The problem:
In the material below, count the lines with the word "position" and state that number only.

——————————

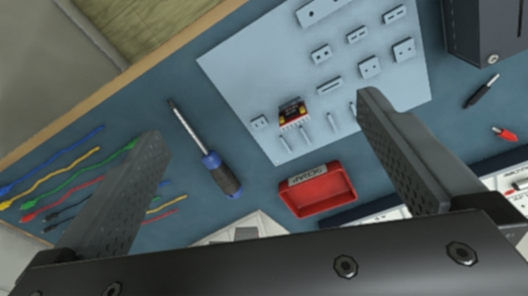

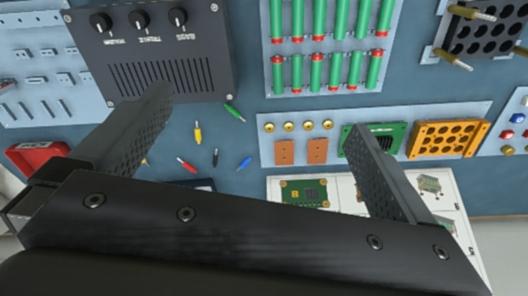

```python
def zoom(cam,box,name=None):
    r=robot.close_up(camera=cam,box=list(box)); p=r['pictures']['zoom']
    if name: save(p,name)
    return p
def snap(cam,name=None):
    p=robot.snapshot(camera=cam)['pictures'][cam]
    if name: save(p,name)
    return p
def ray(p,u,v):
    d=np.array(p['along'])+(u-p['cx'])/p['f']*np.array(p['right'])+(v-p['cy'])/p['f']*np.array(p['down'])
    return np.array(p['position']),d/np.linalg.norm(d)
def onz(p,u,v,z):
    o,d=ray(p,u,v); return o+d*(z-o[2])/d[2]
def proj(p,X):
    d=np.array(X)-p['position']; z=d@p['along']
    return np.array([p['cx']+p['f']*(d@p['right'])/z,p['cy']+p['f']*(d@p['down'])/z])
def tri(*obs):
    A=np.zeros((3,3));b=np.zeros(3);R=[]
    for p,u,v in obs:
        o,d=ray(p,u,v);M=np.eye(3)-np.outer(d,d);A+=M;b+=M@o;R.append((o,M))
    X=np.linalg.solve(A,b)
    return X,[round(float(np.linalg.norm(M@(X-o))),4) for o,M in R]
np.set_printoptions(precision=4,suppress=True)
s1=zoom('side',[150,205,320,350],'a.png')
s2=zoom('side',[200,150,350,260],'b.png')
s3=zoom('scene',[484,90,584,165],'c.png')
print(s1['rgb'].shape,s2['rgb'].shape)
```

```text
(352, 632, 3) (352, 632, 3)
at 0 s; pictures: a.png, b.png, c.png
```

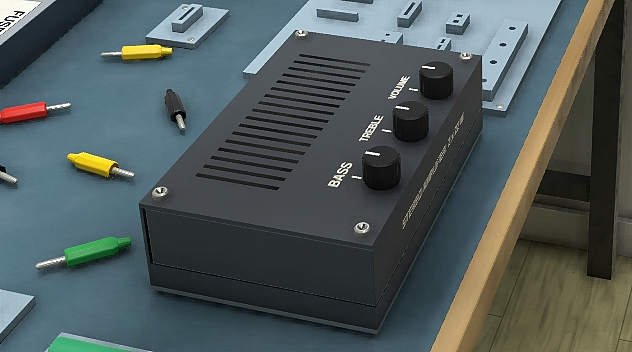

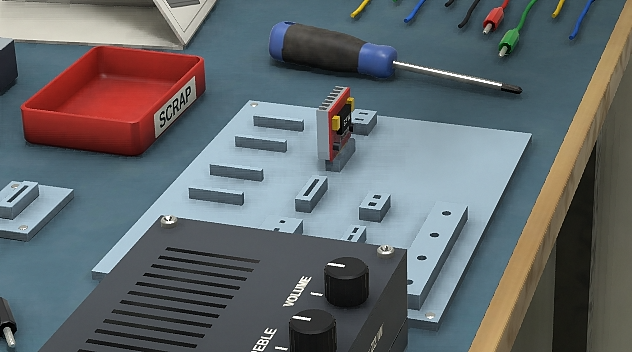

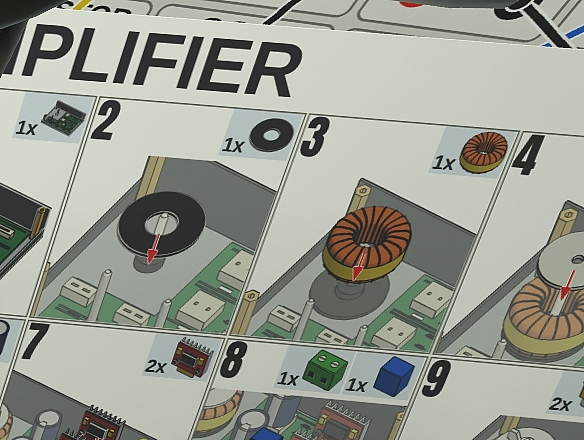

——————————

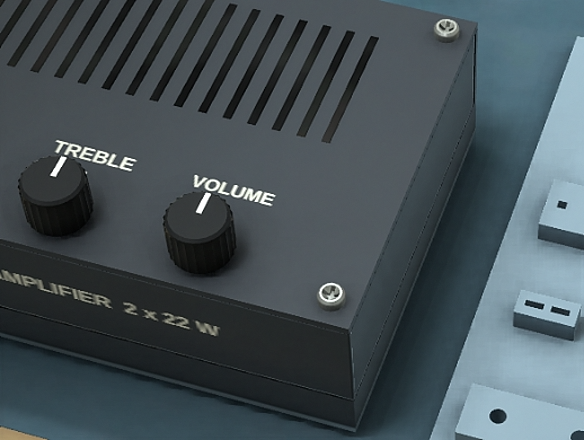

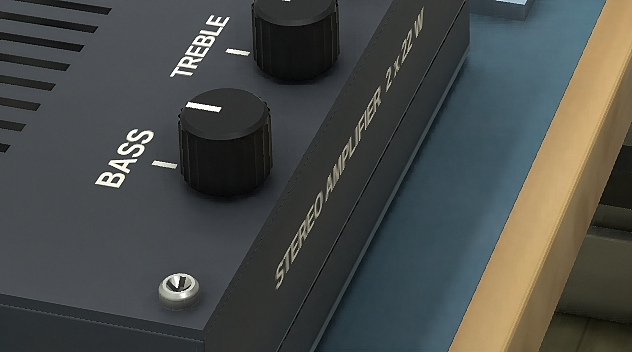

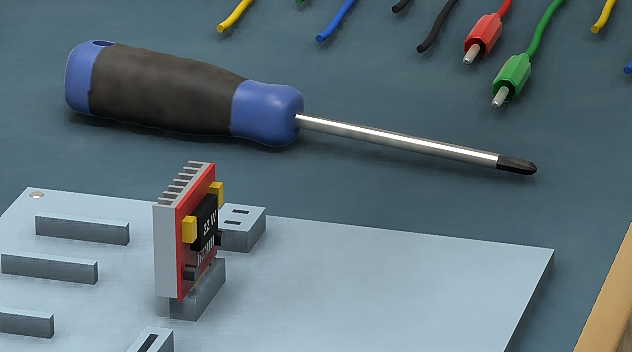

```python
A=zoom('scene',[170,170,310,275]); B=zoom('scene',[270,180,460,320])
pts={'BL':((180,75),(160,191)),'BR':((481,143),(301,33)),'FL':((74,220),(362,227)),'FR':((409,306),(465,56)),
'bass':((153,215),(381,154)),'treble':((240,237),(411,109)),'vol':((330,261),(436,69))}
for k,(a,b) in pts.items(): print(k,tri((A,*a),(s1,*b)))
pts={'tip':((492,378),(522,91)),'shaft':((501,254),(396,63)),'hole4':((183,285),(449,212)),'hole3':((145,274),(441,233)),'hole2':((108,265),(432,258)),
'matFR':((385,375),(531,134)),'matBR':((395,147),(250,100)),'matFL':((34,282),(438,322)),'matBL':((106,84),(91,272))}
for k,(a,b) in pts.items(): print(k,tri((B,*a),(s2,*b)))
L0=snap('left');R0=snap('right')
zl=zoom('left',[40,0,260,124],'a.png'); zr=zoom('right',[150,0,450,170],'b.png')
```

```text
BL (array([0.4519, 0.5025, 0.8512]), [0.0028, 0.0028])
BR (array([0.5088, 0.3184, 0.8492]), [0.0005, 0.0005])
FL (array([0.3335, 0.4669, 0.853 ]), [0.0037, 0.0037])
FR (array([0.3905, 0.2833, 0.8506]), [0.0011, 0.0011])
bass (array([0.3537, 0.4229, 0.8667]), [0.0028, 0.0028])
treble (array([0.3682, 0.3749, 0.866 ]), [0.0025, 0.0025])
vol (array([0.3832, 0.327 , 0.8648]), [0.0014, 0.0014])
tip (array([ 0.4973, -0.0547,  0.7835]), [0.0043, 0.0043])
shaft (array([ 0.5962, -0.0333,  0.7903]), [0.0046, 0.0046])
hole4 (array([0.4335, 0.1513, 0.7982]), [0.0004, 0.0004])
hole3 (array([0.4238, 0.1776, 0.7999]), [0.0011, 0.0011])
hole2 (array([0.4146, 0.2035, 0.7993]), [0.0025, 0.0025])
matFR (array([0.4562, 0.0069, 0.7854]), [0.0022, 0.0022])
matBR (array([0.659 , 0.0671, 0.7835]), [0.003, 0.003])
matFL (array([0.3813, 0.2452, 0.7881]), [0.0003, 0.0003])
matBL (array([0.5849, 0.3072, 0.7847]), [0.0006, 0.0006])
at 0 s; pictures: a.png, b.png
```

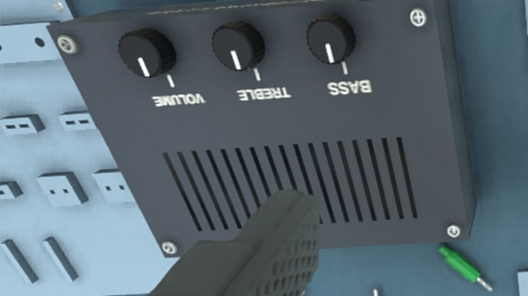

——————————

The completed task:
2